Holmes' Secret Rooms


The idea of secret rooms and passageways ignites the imagination and causes a frisson of excitement along the spine. One interesting and yet gruesome real-life story involving both secret rooms and passageways, concerns the first ever documented American serial killer, Herman Webster Mudgett (1861-1896), who is better known as H.H. Holmes.
American serial killer, Herman Webster Mudgett
Holmes was a rather handsome fellow, who began stealing corpses while he was studying to become a doctor, in order to collect the insurance money. He also began to engage in murky business deals using the name of H. H. Holmes.

Homes Horror Hotel

Holmes had married Clara Lovering in 1878 and while still married to her, married Myrta Belknapin in 1887. In 1894, he added another wife to his list, Georgiana Yoke. He also had a relationship with Julia Smythe, who became one of his victims.
 H.H. Holmes horror hotel in Chicago, USA
While living in Chicago, Holmes built a "castle", which opened in 1893 as a hotel. Downstairs, there were shops, but upstairs, there were over 100 windowless rooms, with doorways opening to brick walls, strangely angled hallways, stairways that went nowhere, doors which could only be opened on the outside and lots of hidden rooms.

When he finished the hotel, Holmes employed mostly females to work at his hotel and they were required to take out insurance policies, which Holmes paid. He was also the main beneficiary. Holmes then began his killing spree, gassing some of his victims in specially constructed air-proof rooms, installed with gas lines. The bodies would be sent by body-size laundry shoots straight to the basement. In his secret basement, he had lime-pits set up and large kilns, where he would cremate bodies.

Also found in his hidden basement, was a torture device called a rack. Some bodies he dissected and then, he sold the body parts through his contacts to medical schools.

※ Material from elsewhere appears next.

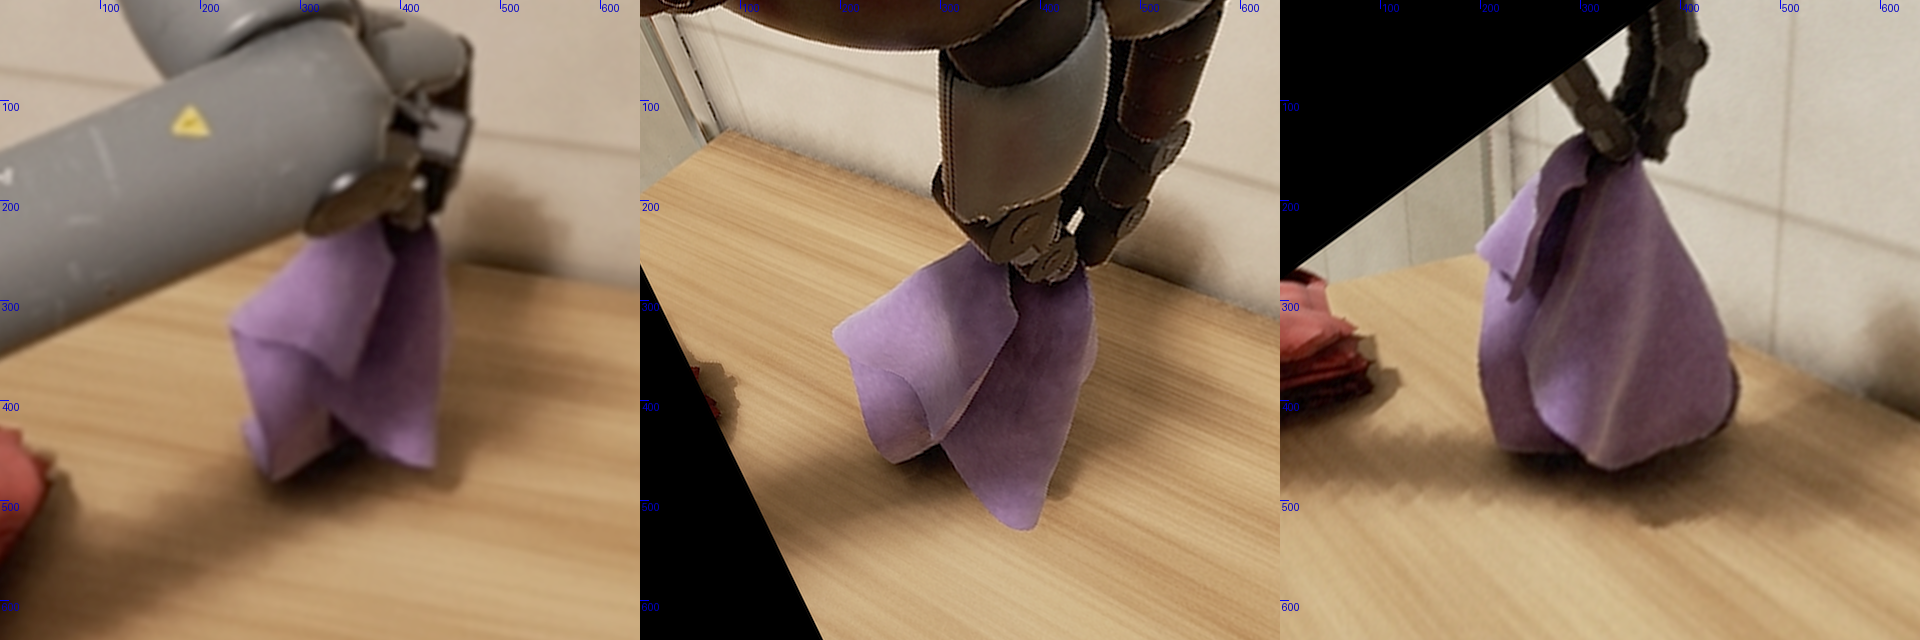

The exact number of his victims is not known, but the numbers may be as high as 200 people. Most of the verified victims were women.

Families often came looking for their missing loved ones, but upon enquiring at Holmes' hotel, they were told that the person that they were seeking had moved away without leaving a forwarding address.

It was thought that Holmes' horror hotel had been demolished; however, under the Englewood Post Office in Chicago, part of the original basement probably still remains, as there is a section of old-style bricks showing evidence of fire damage. Makes you wonder what may lay behind?

Holmes was hanged at Moyamensing Prison, On May 7, 1896.